For what $n$ it is possible to find non-constant integer labels $v=(v_1,\dots,v_n)$ of the vertices for which $A=\{L^k v\}_{k\ge0}$ is bounded? This is certainly the case if $n$ is a multiple of $4$: then we have the eigenvector $(1,0,-1,0,\dots)$ of the eigenvalue $-1$.
If $n$ is a multiple of $6$, $L$ is singular with a $2$ dimensional kernel spanned by the $6$-periodic vectors $(1,0,-1,-1,0,1,\dots)$ and $(1,1,-1,-1,1,1,\dots)$. Of course these generate bounded orbits.

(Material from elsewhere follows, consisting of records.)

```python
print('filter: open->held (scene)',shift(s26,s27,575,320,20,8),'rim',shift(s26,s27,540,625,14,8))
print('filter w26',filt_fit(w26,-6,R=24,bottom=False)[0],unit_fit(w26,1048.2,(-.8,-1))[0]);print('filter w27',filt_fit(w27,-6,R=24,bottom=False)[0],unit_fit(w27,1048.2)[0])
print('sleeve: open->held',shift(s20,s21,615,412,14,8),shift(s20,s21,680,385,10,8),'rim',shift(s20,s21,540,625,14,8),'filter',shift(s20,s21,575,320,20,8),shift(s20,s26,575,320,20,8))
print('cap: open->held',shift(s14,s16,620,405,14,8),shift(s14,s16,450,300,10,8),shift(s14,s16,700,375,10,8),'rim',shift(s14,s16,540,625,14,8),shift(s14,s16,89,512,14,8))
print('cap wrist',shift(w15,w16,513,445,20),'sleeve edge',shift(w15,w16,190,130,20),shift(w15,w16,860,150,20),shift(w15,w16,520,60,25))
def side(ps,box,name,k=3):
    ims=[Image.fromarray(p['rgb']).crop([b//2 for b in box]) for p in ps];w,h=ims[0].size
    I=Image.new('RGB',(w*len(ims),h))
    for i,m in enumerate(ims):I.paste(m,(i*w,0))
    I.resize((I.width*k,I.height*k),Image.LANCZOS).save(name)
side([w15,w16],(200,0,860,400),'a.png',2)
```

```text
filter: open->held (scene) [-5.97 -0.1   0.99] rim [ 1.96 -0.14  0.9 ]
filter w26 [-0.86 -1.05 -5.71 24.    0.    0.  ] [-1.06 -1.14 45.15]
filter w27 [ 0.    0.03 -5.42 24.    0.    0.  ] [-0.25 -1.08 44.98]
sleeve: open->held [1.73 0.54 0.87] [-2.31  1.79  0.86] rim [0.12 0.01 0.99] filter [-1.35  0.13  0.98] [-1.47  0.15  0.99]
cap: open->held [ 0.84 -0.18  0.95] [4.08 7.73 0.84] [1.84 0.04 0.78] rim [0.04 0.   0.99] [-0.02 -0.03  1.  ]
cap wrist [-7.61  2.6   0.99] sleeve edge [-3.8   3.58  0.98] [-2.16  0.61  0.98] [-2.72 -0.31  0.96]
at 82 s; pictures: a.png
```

Conversely, assume that $n$ is such that there exists a non-constant $v\in \mathbb{Z}^n$
that generates a bounded orbit $\{L^k v\}_k $ . If $L$ is singular, $n$ must be a multiple of $6$, as it follows from the above expression for the eigenvalues. If $L$ is not singular the orbit $\{L^k v\}_k $ is periodic, that is, $L^m v = v$ for some $m$. So $1$ is one of the eigenvalues of $L^m$, which are of the form $\lambda_k^m$, and this is only possible if $\lambda_k=-1$ or $\lambda_k=1$. In the former case, $k=0$ and $v$ is a simple eigenvalue of $L$ with constant coordinates, which is not the case. In the latter case, $\cos(2\pi k/n)=0$, which implies that $n=4k$.